Hamburg – Im Fälschungsskandal um den ehemaligen "Spiegel"-Reporter Claas Relotius hat dieser bestritten, von ihm gesammelte Spenden für sich persönlich verwendet zu haben. Die syrischen Kinder, für die Leser der von ihm verfassten "Spiegel"-Reportage "Königskinder" Geld spendeten, existierten aber nicht.

Beim E-Mail-Kontakt mit Lesern und in Mitteilungen zu den Spenden habe der Autor "die Illusion über die reale Existenz des geschilderten Geschwisterpaars aufrechterhalten", teilte die Anwaltskanzlei Unverzagt von Have in Relotius' Namen am Donnerstag mit.

Entschuldigung

Relotius hatte demnach nach diversen Zuschriften spendenbereiter Leser angeboten, Spenden über sein privates Konto zu sammeln und weiterzuleiten. "Zu keinem Zeitpunkt hat er jedoch beabsichtigt, Spenden selbst zu vereinnahmen.

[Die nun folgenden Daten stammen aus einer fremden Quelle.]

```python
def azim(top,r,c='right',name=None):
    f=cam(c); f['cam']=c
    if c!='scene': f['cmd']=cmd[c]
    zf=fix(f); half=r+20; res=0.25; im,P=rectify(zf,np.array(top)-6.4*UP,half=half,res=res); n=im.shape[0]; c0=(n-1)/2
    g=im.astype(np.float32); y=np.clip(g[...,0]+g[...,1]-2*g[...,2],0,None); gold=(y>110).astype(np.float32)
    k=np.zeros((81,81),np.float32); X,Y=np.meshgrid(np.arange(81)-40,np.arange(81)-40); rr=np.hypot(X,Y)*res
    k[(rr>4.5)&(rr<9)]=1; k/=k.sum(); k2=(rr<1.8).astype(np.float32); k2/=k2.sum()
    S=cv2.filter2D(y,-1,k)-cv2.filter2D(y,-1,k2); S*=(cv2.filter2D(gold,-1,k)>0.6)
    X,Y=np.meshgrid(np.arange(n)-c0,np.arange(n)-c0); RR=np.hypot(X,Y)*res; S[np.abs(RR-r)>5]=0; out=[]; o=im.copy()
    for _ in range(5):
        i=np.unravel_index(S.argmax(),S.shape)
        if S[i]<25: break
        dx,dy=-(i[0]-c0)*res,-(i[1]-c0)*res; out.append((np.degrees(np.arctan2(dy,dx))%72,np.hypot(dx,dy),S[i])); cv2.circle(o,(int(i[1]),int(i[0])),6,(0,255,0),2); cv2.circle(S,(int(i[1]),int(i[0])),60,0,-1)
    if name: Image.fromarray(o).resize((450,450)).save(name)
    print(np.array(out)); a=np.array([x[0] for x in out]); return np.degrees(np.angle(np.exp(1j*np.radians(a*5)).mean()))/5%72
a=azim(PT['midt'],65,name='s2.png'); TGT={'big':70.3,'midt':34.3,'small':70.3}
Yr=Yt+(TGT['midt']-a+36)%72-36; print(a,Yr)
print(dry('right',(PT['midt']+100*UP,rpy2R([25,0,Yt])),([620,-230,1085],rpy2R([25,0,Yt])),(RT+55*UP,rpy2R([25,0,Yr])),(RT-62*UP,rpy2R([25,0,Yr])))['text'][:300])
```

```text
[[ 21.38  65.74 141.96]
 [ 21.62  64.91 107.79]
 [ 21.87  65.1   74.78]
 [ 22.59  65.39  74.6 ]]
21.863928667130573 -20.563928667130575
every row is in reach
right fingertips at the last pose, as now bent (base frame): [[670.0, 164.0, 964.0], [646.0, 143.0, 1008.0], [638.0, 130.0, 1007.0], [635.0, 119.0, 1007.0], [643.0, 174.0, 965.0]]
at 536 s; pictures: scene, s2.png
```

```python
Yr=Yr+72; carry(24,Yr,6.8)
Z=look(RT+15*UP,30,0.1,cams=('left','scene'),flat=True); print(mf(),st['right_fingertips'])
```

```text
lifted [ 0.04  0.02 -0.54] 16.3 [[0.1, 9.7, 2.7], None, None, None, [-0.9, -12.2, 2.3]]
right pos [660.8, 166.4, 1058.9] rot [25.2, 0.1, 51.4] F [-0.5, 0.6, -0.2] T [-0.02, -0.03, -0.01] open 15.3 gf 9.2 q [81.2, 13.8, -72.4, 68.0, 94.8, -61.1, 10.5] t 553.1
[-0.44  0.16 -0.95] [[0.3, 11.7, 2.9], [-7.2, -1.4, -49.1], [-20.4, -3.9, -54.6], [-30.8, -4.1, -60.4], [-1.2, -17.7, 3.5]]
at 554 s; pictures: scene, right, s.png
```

Eine solche Verwendung ist auch nie erfolgt", so die Anwaltskanzlei weiter. Tatsächlich habe ihr Mandant den bis dahin auf seinem Konto eingegangenen Spendenbetrag von insgesamt 7.000 Euro aus eigenen Mitteln auf 9.000 Euro aufgestockt und im Oktober 2016 an die Diakonie Katastrophenhilfe für ein Projekt zur Unterstützung von kriegsflüchtigen Kindern im Irak überwiesen.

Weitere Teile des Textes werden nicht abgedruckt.